Modus (statistiek)

Figuur 1: Kansdichtheden van de normale verdeling, voorbeelden van unimodale verdelingen
Figuur 2: Bimodale verdeling
Figuur 3: Een verdeling die, hoewel strikt unimodaal, gewoonlijk wordt aangeduid als bimodaal
Figuur 4. Bimodaal histogram van de lichaamslengten van 300 wevermieren[1]

De modus is voor een frequentieverdeling de waarde of waarnemingsklasse met de grootste frequentie, of anders gezegd, de waarde of klasse die het meest voorkomt. De twee andere meest gebruikte centrale waarden of centrummaten zijn de mediaan en het rekenkundig gemiddelde. De modus is ook voor een kansverdeling gedefinieerd, dus voor een kansfunctie of kansdichtheid en wel als de waarde met de grootste kans of kansdichtheid.

Heeft een verdeling een, twee of meer modi, dan noemt men de verdeling unimodaal, bimodaal of multimodaal.

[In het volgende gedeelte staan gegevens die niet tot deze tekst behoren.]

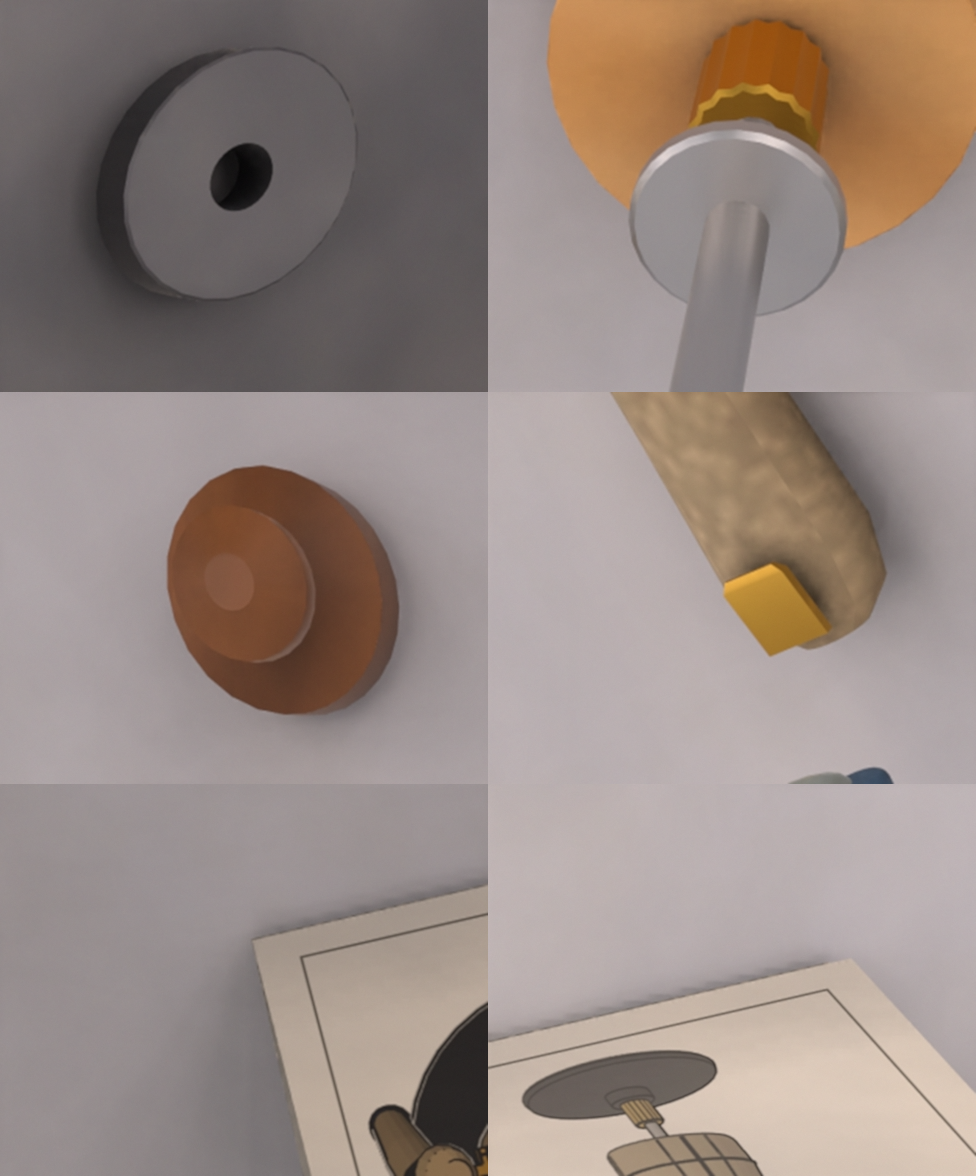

De modus is zinvol wanneer de meet- of waarnemingsresultaten om een centrale waarde verspreid liggen. Bij een symmetrische verdeling ligt de modus dicht bij het gemiddelde en de mediaan, bij een scheve verdeling niet.

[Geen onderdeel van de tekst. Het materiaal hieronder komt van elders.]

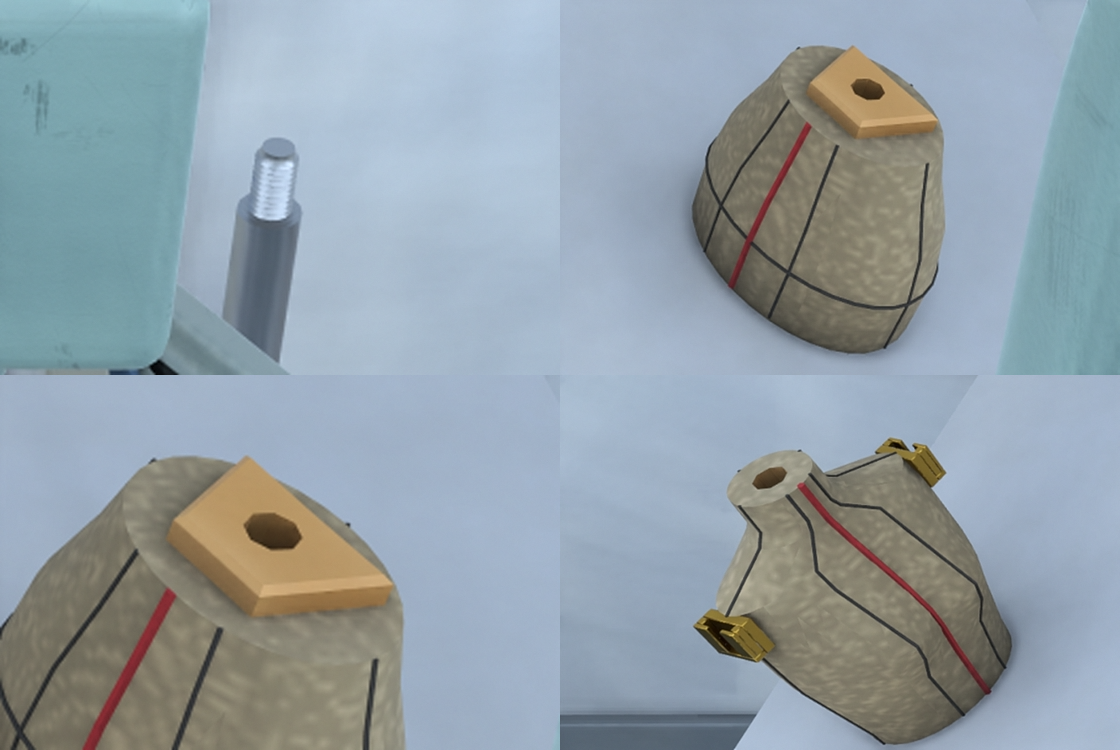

Het voordeel van de modus ten opzichte van het rekenkundige gemiddelde is dat de modus ook bij ordinale en zelfs nominale verdelingen kan worden gebruikt en over het algemeen iets eenvoudiger is te bepalen.

  1. Weber, NA (1946). Dimorfisme in de Afrikaanse Oecophylla werker en een anomalie (Hym .: Formicidae) (PDF). Gearchiveerd van origineel op 20 maart 2016.